British-Ukrainian entrepreneur (born 1983)

Vladyslav Yatsenko (Владислав Яценко; born August 1983) is a British entrepreneur and software engineer of Ukrainian origin. He is the Co-Founder and Chief Technology Officer (CTO) of the FinTech Company Revolut.

As of July 2026, Forbes ranked him as the 1,913th wealthiest person in the world, with a net worth of US$2.2 billion. He was one of six Ukrainian billionaires in 2026.

==Early life and education==
Yatsenko was born in East Germany to a career officer in the Soviet armed forces. After the dissolution of the Soviet Union, his family moved to the city of Yuzhne (now Pivdenne) near Odesa.

In 2000, he enrolled in the Faculty of Computer Science at Petro Mohyla Mykolaiv State University (now Petro Mohyla Black Sea National University). While studying, he worked as a computer lab administrator
to access the university's computers and the internet. He graduated with honours in 2006.

Yatsenko has said he started programming at around age 15 and, because he had limited access to computers, initially practiced coding on paper.

==Career==
After graduating, Yatsenko worked as a developer in the Kraków office of Polish company Comarch, and in 2010 moved to London to become a senior developer at UBS. He later worked at Deutsche Bank and Credit Suisse.

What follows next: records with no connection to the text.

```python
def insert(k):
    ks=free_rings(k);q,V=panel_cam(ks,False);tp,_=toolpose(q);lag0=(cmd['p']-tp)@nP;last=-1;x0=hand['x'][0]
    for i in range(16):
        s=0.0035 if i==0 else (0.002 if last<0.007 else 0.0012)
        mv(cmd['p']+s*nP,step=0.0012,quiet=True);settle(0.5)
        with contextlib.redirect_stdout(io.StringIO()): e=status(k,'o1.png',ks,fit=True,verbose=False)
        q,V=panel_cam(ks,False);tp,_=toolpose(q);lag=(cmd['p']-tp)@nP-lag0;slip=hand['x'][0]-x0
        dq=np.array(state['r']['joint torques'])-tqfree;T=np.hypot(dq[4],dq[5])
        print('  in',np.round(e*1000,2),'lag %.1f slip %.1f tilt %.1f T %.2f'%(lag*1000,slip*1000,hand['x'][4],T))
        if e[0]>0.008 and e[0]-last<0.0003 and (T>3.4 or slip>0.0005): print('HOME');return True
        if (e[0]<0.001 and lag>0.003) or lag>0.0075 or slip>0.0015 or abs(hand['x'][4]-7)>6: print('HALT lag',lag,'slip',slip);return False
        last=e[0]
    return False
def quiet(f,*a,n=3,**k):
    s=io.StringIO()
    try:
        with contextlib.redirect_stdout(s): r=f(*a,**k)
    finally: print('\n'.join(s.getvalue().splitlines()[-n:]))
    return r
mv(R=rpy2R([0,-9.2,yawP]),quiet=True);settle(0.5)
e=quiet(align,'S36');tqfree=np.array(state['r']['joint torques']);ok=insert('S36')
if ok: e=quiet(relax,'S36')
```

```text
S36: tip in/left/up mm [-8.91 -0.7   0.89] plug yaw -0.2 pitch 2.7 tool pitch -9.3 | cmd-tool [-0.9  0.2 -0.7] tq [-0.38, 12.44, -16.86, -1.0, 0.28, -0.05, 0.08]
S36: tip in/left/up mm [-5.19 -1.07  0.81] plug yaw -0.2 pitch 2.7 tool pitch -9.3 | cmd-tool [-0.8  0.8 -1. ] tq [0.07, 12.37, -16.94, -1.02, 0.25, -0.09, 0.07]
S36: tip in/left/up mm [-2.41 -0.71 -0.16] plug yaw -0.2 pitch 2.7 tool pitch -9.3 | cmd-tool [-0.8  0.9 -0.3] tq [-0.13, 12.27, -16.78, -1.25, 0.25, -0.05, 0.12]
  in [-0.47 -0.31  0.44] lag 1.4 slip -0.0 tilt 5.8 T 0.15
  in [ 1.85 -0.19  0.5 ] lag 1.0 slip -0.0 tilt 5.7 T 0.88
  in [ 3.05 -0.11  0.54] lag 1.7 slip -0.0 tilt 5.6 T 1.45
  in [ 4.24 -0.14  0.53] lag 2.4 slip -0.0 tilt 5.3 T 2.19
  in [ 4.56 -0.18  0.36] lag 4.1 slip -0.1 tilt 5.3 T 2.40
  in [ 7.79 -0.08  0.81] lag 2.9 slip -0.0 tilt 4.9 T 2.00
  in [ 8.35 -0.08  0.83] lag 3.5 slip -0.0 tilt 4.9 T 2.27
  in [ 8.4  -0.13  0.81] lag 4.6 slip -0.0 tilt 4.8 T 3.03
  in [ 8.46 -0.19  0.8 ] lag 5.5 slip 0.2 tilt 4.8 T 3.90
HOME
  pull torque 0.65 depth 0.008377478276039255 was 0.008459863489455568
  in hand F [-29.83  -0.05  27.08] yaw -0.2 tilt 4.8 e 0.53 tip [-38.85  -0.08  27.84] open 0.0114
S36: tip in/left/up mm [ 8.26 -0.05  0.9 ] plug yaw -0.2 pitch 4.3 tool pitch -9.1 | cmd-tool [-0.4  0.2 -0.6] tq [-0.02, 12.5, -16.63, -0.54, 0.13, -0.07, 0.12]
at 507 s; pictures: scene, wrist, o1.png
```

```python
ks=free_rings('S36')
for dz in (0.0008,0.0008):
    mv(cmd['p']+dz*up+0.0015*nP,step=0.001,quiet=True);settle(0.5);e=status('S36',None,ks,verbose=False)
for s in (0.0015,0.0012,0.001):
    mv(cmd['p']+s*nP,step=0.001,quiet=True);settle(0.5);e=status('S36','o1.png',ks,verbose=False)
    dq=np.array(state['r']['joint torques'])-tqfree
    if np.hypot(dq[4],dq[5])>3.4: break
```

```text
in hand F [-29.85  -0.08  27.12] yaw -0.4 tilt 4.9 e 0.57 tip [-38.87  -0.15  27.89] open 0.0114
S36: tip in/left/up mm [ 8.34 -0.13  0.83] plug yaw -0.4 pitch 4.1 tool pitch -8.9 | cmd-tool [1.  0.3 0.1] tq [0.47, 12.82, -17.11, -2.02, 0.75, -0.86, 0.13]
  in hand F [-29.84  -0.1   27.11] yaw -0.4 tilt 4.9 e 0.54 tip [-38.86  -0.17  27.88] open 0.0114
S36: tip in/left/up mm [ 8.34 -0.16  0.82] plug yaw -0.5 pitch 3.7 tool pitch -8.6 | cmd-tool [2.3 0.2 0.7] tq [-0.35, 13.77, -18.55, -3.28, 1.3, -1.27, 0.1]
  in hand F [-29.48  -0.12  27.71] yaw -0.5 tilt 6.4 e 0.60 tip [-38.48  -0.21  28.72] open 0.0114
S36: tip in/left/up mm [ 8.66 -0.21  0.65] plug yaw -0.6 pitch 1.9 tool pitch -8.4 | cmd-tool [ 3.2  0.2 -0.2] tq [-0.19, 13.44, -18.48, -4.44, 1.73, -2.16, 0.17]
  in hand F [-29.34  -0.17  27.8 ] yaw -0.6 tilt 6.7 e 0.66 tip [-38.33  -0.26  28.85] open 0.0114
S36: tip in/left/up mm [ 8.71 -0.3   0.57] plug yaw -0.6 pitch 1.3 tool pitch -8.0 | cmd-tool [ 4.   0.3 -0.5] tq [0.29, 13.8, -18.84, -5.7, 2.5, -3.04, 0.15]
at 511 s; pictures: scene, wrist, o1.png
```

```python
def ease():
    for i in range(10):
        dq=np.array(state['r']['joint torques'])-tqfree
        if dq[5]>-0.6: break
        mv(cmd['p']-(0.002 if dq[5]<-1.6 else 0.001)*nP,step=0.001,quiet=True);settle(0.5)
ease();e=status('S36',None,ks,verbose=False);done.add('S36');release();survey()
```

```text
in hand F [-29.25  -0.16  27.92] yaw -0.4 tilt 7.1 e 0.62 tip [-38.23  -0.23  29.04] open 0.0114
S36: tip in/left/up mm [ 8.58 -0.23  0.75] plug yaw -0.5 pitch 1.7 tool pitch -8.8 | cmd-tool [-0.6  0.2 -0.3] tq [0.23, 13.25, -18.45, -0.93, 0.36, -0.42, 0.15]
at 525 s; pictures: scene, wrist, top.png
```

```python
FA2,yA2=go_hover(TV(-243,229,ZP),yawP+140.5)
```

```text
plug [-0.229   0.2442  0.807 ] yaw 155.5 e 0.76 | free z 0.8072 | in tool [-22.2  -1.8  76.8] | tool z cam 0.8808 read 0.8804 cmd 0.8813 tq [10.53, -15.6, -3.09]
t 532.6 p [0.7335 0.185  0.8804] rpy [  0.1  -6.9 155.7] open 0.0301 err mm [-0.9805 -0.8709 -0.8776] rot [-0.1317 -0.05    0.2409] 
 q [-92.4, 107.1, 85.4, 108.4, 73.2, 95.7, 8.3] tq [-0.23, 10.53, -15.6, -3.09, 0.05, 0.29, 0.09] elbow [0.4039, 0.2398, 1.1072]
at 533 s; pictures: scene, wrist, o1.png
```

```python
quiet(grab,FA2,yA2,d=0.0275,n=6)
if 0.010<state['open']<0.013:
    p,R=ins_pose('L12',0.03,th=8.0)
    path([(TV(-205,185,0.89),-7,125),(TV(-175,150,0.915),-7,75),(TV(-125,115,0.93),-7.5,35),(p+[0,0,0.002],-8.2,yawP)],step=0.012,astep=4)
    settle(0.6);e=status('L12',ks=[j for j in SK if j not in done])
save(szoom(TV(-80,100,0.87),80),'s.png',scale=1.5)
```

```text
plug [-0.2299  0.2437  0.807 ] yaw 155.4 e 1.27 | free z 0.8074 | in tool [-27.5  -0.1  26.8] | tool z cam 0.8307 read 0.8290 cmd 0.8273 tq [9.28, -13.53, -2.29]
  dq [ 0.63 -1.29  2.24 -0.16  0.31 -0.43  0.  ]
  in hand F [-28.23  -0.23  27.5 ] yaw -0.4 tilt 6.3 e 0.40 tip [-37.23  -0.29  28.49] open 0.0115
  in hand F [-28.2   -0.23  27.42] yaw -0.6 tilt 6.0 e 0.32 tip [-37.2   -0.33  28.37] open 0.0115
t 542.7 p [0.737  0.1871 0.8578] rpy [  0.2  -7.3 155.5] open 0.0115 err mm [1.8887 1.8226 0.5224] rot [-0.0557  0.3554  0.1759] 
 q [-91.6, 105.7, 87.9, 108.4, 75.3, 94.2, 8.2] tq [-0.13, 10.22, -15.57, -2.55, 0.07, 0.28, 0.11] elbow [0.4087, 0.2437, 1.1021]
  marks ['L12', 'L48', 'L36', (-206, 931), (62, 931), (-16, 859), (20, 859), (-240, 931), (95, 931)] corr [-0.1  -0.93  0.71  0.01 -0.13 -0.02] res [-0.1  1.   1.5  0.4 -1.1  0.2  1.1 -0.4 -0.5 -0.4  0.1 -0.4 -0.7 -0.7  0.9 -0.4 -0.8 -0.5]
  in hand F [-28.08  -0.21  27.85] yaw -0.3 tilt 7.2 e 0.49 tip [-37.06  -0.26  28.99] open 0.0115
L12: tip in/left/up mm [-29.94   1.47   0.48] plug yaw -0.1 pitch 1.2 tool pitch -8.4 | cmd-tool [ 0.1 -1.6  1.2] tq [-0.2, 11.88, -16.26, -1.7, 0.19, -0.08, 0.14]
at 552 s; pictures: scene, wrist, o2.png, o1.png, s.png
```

While at Credit Suisse, Yatsenko met financier Nik Storonsky, who invited him to co-found a new project, Revolut, which initially offered a multi-currency card with favourable exchange rates. Revolut was launched in 2015. At launch, Yatsenko received 20% of the company, while Storonsky retained 80%.

As of 2020, Forbes Ukraine reported that, as CTO, Yatsenko led a team of around 500 programmers. Business Insider reported that he usually prefers to stay out of the spotlight and rarely gives interviews.

In July 2021, Forbes Ukraine, citing PitchBook data, reported that as of December 2020 Yatsenko held around 3.97% of the company's shares. After an investment round valuing the company at $33 billion, his stake may have fallen to about 3.87%. In November 2025, Revolut said it had completed a secondary share sale valuing the company at $75 billion.

==Wealth==
In 2025, The Sunday Times Rich List estimated Yatsenko's wealth at £1.025 billion.. In 2025, Forbes estimated his net worth at $1.2 billion.

==Philanthropy==
In November 2021, Yatsenko donated €100,000 to The Late Late Toy Show Appeal and said he would match further donations made via Revolut (up to €1 million).

After the start of the full-scale Russian invasion of Ukraine, Yatsenko publicly spoke against the war, and Revolut donated £1.5 million to the Red Cross.

==Personal life==
Yatsenko lives in London. He holds Ukrainian and British citizenship.

Forbes Ukraine reported that Yatsenko is married and has two children.